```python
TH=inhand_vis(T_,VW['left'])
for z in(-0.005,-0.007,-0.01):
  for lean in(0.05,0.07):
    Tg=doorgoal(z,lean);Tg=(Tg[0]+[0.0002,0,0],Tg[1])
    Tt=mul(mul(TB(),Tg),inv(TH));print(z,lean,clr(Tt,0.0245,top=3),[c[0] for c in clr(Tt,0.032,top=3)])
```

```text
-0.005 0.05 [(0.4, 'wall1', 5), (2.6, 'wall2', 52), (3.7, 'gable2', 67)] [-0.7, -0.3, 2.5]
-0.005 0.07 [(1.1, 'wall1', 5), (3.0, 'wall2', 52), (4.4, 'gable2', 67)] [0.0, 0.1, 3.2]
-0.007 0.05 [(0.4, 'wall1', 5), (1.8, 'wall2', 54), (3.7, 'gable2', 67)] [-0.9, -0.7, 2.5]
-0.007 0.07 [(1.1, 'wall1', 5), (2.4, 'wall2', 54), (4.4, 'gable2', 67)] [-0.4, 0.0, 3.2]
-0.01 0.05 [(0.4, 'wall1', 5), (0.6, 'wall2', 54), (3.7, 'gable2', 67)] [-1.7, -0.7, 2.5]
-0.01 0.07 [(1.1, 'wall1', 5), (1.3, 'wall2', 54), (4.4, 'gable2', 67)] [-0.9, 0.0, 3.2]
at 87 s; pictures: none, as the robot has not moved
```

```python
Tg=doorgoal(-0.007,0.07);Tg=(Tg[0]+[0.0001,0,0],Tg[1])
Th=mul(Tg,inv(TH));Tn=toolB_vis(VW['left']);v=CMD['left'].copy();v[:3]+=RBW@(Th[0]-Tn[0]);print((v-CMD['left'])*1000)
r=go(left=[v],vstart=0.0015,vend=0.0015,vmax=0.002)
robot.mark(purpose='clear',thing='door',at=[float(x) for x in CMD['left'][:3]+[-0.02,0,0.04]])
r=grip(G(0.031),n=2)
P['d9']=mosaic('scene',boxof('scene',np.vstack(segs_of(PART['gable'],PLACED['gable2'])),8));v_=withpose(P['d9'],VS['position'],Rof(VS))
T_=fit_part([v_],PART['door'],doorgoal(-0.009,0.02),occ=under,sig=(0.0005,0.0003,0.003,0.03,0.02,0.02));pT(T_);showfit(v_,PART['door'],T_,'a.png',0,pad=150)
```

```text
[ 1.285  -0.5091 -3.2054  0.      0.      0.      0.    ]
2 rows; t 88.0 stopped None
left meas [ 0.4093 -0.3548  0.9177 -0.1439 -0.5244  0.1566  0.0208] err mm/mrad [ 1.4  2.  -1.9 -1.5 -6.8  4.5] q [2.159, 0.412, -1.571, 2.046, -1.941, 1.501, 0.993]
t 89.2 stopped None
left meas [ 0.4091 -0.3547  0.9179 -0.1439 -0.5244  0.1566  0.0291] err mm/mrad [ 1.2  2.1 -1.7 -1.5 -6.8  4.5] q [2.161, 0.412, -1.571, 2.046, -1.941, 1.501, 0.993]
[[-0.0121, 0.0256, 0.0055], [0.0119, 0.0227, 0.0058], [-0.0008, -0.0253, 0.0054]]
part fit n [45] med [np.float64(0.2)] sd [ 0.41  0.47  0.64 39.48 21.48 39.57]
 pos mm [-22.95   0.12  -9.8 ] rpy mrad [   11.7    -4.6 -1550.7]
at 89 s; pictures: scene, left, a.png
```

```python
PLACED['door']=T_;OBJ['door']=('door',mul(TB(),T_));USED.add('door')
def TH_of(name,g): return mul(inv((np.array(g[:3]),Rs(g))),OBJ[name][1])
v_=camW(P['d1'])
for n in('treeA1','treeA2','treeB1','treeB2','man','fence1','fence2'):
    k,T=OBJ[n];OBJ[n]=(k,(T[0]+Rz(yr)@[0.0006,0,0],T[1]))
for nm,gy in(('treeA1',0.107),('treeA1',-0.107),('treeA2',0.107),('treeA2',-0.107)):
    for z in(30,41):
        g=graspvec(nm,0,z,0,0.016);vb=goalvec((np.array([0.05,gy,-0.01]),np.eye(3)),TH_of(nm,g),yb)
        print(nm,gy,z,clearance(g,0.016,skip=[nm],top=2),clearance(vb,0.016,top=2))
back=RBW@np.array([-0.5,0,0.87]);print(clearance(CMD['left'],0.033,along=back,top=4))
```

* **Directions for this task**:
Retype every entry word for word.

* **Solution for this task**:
```python
TH=inhand_vis(T_,VW['left'])
for z in(-0.005,-0.007,-0.01):
  for lean in(0.05,0.07):
    Tg=doorgoal(z,lean);Tg=(Tg[0]+[0.0002,0,0],Tg[1])
    Tt=mul(mul(TB(),Tg),inv(TH));print(z,lean,clr(Tt,0.0245,top=3),[c[0] for c in clr(Tt,0.032,top=3)])
```

```text
-0.005 0.05 [(0.4, 'wall1', 5), (2.6, 'wall2', 52), (3.7, 'gable2', 67)] [-0.7, -0.3, 2.5]
-0.005 0.07 [(1.1, 'wall1', 5), (3.0, 'wall2', 52), (4.4, 'gable2', 67)] [0.0, 0.1, 3.2]
-0.007 0.05 [(0.4, 'wall1', 5), (1.8, 'wall2', 54), (3.7, 'gable2', 67)] [-0.9, -0.7, 2.5]
-0.007 0.07 [(1.1, 'wall1', 5), (2.4, 'wall2', 54), (4.4, 'gable2', 67)] [-0.4, 0.0, 3.2]
-0.01 0.05 [(0.4, 'wall1', 5), (0.6, 'wall2', 54), (3.7, 'gable2', 67)] [-1.7, -0.7, 2.5]
-0.01 0.07 [(1.1, 'wall1', 5), (1.3, 'wall2', 54), (4.4, 'gable2', 67)] [-0.9, 0.0, 3.2]
at 87 s; pictures: none, as the robot has not moved
```

```python
Tg=doorgoal(-0.007,0.07);Tg=(Tg[0]+[0.0001,0,0],Tg[1])
Th=mul(Tg,inv(TH));Tn=toolB_vis(VW['left']);v=CMD['left'].copy();v[:3]+=RBW@(Th[0]-Tn[0]);print((v-CMD['left'])*1000)
r=go(left=[v],vstart=0.0015,vend=0.0015,vmax=0.002)
robot.mark(purpose='clear',thing='door',at=[float(x) for x in CMD['left'][:3]+[-0.02,0,0.04]])
r=grip(G(0.031),n=2)
P['d9']=mosaic('scene',boxof('scene',np.vstack(segs_of(PART['gable'],PLACED['gable2'])),8));v_=withpose(P['d9'],VS['position'],Rof(VS))
T_=fit_part([v_],PART['door'],doorgoal(-0.009,0.02),occ=under,sig=(0.0005,0.0003,0.003,0.03,0.02,0.02));pT(T_);showfit(v_,PART['door'],T_,'a.png',0,pad=150)
```

```text
[ 1.285  -0.5091 -3.2054  0.      0.      0.      0.    ]
2 rows; t 88.0 stopped None
left meas [ 0.4093 -0.3548  0.9177 -0.1439 -0.5244  0.1566  0.0208] err mm/mrad [ 1.4  2.  -1.9 -1.5 -6.8  4.5] q [2.159, 0.412, -1.571, 2.046, -1.941, 1.501, 0.993]
t 89.2 stopped None
left meas [ 0.4091 -0.3547  0.9179 -0.1439 -0.5244  0.1566  0.0291] err mm/mrad [ 1.2  2.1 -1.7 -1.5 -6.8  4.5] q [2.161, 0.412, -1.571, 2.046, -1.941, 1.501, 0.993]
[[-0.0121, 0.0256, 0.0055], [0.0119, 0.0227, 0.0058], [-0.0008, -0.0253, 0.0054]]
part fit n [45] med [np.float64(0.2)] sd [ 0.41  0.47  0.64 39.48 21.48 39.57]
 pos mm [-22.95   0.12  -9.8 ] rpy mrad [   11.7    -4.6 -1550.7]
at 89 s; pictures: scene, left, a.png
```

```python
PLACED['door']=T_;OBJ['door']=('door',mul(TB(),T_));USED.add('door')
def TH_of(name,g): return mul(inv((np.array(g[:3]),Rs(g))),OBJ[name][1])
v_=camW(P['d1'])
for n in('treeA1','treeA2','treeB1','treeB2','man','fence1','fence2'):
    k,T=OBJ[n];OBJ[n]=(k,(T[0]+Rz(yr)@[0.0006,0,0],T[1]))
for nm,gy in(('treeA1',0.107),('treeA1',-0.107),('treeA2',0.107),('treeA2',-0.107)):
    for z in(30,41):
        g=graspvec(nm,0,z,0,0.016);vb=goalvec((np.array([0.05,gy,-0.01]),np.eye(3)),TH_of(nm,g),yb)
        print(nm,gy,z,clearance(g,0.016,skip=[nm],top=2),clearance(vb,0.016,top=2))
back=RBW@np.array([-0.5,0,0.87]);print(clearance(CMD['left'],0.033,along=back,top=4))
```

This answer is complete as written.